Rampant child marriages ruin female athletes in Sebei sub-region

Chelangat speaks to officials and athletes during a visit. PHOTO/GEORGE KATONGOLE 

What you need to know:

The Forum on Marriage and the Rights of Women and Girls explains that 'where these elements are linked with gender inequities and biases for the majority of young girls, their socialisation which grooms them to be mothers and submissive wives, limits their development to only reproductive roles.

There has been a reported decline of female athletes coming through the ranks. The trend, according to officials, should be a red flag for the government of things going wrong especially in athletics.

Sarah Chelangat, the administrative Secretary in charge of technical matters at the National Council of Sports (NCS), said many girls’ careers in Sebei are stunted, stressing that it was not accidental.

Chelangat, who has been following the trends on girls’ participation in the Sebei region keenly, says there must be deliberate efforts to allow girls to live longer off their careers.

Citing a catalogue of problems facing female athletes in Sebei, Chelangat said lack of female officials is one of the biggest issues that need to be addressed.

"We don't have even a single female coach, manager or physios. Imagine these are teens and what do you think happens when they are touched by male physios? I know they (physios) are professional but the girls are vulnerable," Chelangat said.

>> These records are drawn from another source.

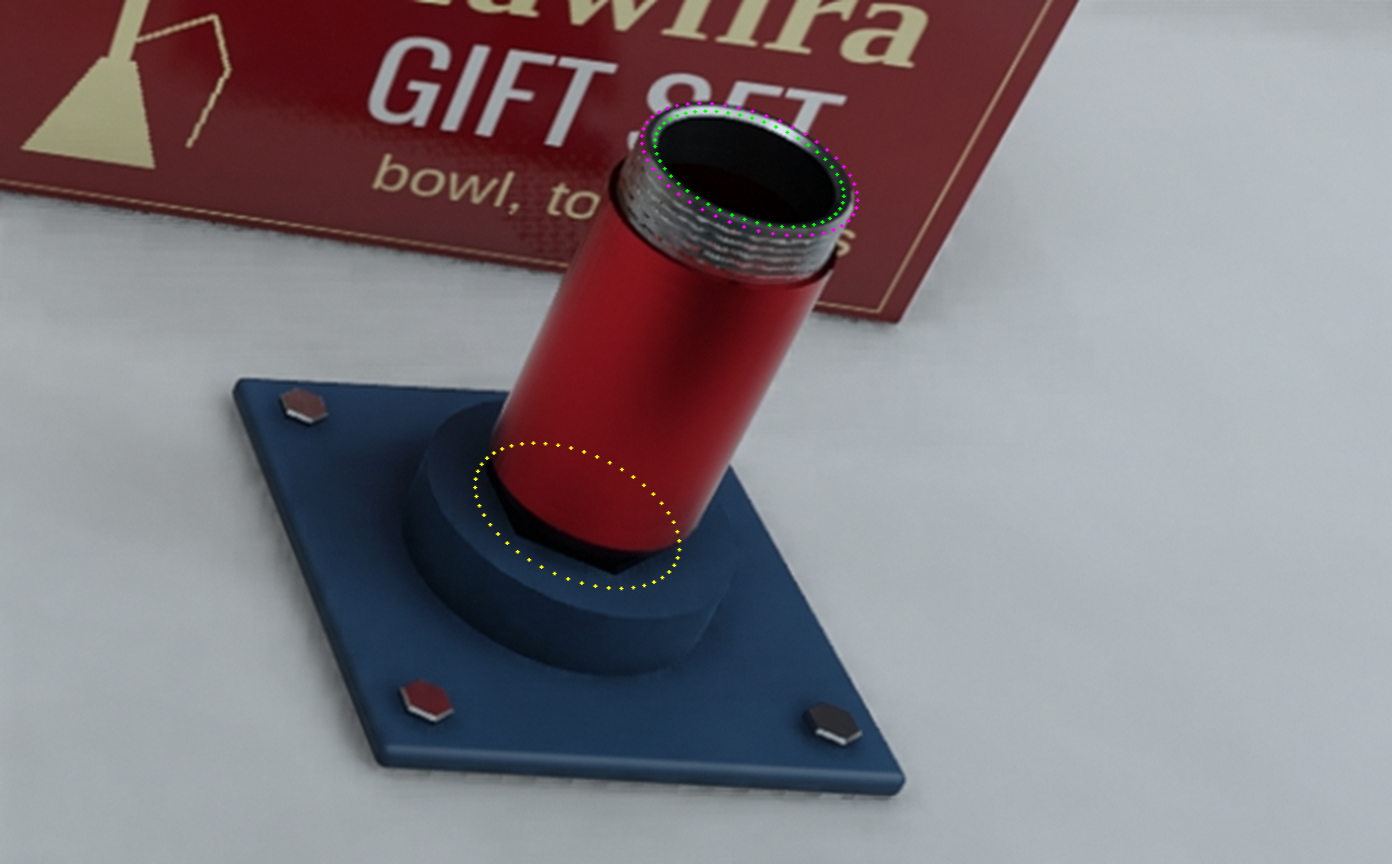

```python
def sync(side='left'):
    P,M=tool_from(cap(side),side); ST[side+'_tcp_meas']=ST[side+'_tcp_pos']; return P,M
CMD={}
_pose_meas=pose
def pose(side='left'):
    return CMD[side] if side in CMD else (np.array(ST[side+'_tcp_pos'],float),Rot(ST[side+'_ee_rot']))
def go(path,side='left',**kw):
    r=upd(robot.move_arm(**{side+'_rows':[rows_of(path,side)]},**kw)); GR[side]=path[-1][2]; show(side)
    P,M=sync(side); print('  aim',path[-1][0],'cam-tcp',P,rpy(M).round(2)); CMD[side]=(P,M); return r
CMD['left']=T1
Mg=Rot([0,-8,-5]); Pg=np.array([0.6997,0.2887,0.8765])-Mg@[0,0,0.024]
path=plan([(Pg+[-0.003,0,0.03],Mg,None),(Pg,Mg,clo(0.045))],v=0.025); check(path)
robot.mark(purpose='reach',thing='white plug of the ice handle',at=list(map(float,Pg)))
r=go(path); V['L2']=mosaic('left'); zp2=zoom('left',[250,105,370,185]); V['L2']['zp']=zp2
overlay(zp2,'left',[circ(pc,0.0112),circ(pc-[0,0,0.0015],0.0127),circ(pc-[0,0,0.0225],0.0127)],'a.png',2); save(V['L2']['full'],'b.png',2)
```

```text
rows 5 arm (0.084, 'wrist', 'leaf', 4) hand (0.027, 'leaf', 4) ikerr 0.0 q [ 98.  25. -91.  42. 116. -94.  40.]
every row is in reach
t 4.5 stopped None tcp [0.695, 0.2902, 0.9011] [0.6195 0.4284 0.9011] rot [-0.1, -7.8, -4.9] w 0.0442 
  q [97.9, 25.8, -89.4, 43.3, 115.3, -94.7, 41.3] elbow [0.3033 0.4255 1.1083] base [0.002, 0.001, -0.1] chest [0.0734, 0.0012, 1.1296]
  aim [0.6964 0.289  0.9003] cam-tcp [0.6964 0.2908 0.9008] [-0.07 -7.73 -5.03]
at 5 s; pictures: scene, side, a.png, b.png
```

Although Chelangat cited names of girls whose careers have dipped due to the practice of early marriage, which is encouraged in the region, we could not independently verify her assertions.

Complicated

Sports Minister Peter Ogwang, who has been vocal about numerous injustices facing girls in sports, said there should be protocols of protecting children from traditional harmful practices such as teenage pregnancies, sexual and gender-based violence, and harmful practices like child marriages and female genital mutilation.

“We have a new generation of male athletes coming up and we are positive about the Los Angeles Olympics in 2026, but where are our daughters? You should stop marrying children while they are still young. You are killing their careers. God has given them a talent but why do you continue to kill their dreams,” Ogwang said while meeting area sports officials during his tour of the National High Altitude Training Centre in Teryet, Kapchorwa.

The Sebei people traditionally believe in Female Genital Mutilation and early marriages.

Aggressive interventions and mechanisms have seemingly calmed the situation but the practices continue.

Uganda is one of the countries with the highest early and forced marriage. 10 percent of girls are married off before the age of 15 and 40 percent of girls are married off before their 18th birthday, according to a UNICEF report of 2011.

Early exposure to marriage or sex, in particular, has its own price. The young girls become mothers while parenting duties pile up limiting time for training.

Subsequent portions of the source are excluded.